Wilson’s firehouse has a memorial march every year, with firefighters coming from across the world to join. After they have breakfast together, they get on the subway with flags that represent every firefighter and officer who died in their battalion. They then march to the World Trade Center, do a final salute, have a moment of prayer, and walk their flags back to Brooklyn.

As the president of the Vulcan Society, a fraternal organization of Black firefighters in New York City, Wilson considers it especially pressing to improve public awareness of the Black firefighters who risked their lives on that fateful day.

“I think one of the biggest things as the president of the society is not only making sure that the members are prepared, but also making sure that we’re not forgotten,” she said. “There were 12 Black firefighters that died during 9/11– but if we don’t speak their names and don’t tell their story, they will be forgotten.”

Wilson said the 12 Black firefighters are remembered via a community garden in Brooklyn. 

“Every year we go and pay our respects and pay homage to those Black members that passed away because the media doesn’t recognize their lives and their purpose.”

Wilson also aims to spotlight the more general experiences Black firefighters have on the job, day to day. On Sept. 11, 2001, she was the only woman in her firehouse, and was one of two Black people in a class of 300.

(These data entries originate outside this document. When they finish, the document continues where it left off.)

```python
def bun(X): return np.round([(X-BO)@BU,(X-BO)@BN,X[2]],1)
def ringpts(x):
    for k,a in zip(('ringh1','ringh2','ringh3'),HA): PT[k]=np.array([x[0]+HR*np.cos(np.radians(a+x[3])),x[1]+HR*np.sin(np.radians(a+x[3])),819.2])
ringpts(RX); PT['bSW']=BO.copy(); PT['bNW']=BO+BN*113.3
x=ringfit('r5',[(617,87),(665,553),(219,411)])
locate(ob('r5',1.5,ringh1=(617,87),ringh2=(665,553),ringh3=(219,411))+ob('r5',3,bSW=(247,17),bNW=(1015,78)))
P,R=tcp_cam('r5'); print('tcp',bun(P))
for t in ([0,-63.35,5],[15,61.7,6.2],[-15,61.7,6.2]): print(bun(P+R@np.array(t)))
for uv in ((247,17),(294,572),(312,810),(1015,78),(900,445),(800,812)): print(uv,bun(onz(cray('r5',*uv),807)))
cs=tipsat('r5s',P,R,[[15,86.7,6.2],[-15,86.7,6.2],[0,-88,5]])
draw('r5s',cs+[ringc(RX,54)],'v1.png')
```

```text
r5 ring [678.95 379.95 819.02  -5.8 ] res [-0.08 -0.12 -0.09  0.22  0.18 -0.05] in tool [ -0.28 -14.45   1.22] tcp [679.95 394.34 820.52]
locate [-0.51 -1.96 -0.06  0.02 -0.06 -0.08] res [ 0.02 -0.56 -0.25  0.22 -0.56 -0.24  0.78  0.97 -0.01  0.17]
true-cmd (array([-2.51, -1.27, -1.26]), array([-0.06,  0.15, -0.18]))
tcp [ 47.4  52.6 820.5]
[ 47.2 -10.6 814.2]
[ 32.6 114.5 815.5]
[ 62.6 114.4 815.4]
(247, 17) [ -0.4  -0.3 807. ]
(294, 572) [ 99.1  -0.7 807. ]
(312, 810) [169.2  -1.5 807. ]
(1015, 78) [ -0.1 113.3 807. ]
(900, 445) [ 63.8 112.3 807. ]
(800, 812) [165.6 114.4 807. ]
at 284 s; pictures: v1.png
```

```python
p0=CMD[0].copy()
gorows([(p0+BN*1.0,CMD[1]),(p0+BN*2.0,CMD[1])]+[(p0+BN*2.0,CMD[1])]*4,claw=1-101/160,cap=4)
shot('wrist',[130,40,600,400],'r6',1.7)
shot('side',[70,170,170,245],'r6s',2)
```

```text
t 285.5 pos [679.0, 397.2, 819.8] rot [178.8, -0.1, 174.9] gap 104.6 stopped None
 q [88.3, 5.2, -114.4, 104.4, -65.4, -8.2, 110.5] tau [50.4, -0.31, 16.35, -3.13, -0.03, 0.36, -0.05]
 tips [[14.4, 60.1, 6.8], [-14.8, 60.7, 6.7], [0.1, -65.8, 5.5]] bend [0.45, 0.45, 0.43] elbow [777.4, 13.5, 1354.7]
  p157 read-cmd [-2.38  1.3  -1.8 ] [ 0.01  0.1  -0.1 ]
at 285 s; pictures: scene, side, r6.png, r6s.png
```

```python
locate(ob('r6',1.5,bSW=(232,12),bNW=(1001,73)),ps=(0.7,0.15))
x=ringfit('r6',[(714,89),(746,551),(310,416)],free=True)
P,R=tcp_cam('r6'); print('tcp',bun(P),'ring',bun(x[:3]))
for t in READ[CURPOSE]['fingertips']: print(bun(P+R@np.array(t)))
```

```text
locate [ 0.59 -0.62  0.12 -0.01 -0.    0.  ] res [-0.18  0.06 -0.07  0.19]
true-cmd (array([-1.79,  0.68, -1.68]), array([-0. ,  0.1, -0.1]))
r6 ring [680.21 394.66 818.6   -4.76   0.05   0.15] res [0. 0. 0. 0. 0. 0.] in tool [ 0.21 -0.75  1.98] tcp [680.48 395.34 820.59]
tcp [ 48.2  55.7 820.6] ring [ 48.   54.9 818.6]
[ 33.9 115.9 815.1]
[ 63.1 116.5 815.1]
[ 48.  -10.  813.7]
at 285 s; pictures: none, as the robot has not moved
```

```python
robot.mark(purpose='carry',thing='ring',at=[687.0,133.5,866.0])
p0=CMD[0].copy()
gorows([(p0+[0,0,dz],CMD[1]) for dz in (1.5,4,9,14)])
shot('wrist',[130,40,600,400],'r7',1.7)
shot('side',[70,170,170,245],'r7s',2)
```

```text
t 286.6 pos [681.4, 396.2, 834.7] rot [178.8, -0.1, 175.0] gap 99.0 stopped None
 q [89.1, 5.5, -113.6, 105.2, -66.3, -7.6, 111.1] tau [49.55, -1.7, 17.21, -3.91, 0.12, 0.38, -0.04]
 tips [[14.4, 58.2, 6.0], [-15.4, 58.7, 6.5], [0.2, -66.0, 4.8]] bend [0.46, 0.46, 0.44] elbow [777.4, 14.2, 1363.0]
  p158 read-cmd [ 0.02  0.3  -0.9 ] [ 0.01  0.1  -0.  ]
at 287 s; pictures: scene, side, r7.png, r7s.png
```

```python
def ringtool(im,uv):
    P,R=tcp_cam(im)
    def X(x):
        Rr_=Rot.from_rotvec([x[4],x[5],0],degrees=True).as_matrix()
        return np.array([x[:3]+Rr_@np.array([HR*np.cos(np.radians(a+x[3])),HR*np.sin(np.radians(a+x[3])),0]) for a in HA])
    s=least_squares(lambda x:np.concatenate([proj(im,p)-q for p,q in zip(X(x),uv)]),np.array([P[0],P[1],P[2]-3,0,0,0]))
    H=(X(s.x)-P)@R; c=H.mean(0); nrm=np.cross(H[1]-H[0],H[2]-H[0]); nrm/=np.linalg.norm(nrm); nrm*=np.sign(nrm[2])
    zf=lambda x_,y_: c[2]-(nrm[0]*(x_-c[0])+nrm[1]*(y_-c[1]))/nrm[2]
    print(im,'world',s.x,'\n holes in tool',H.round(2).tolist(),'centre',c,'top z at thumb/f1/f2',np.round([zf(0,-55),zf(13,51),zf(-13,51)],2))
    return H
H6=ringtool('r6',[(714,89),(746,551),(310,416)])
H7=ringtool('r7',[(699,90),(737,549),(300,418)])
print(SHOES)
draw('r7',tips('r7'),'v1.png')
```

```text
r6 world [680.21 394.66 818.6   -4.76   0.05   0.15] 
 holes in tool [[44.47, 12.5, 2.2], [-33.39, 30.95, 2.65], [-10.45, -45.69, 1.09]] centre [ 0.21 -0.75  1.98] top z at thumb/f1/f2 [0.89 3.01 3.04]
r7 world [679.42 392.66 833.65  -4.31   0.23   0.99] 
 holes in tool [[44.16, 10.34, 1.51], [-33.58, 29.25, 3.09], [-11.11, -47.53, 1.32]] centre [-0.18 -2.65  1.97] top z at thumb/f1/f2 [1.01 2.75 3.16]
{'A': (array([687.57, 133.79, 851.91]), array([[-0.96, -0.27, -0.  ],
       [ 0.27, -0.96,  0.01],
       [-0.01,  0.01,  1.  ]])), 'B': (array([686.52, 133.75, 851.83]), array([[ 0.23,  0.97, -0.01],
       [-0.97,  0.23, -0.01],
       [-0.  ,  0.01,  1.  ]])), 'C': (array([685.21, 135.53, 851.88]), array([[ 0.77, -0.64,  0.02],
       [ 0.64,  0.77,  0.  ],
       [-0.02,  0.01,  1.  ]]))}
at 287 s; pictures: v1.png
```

“Being [in] an environment where you are not even able to relate to someone who may be feeling the same things, or experiencing similar things and how to process it was a little hard,” said Wilson. 

As she moves forward in life, Wilson takes the lessons she learned on Sept. 11 along with her. 

“There were a few lessons I learned: survivor skills and being okay with being alive–being purposeful about the meaning of the time that I have, and not wanting to dishonor myself or dishonor John.”

Wilson relies heavily on her faith and believes her life was spared for a reason. “God spared me for whatever reason. If there was a purpose to be had, then I want to find the purpose.”

“You have to love what you do, you have to love the community in order to serve them the way that’s done with firefighters,” she added. “One of the biggest things that I took away from that is that love and respect–when you come together– [can] be the most beautiful thing in the world.”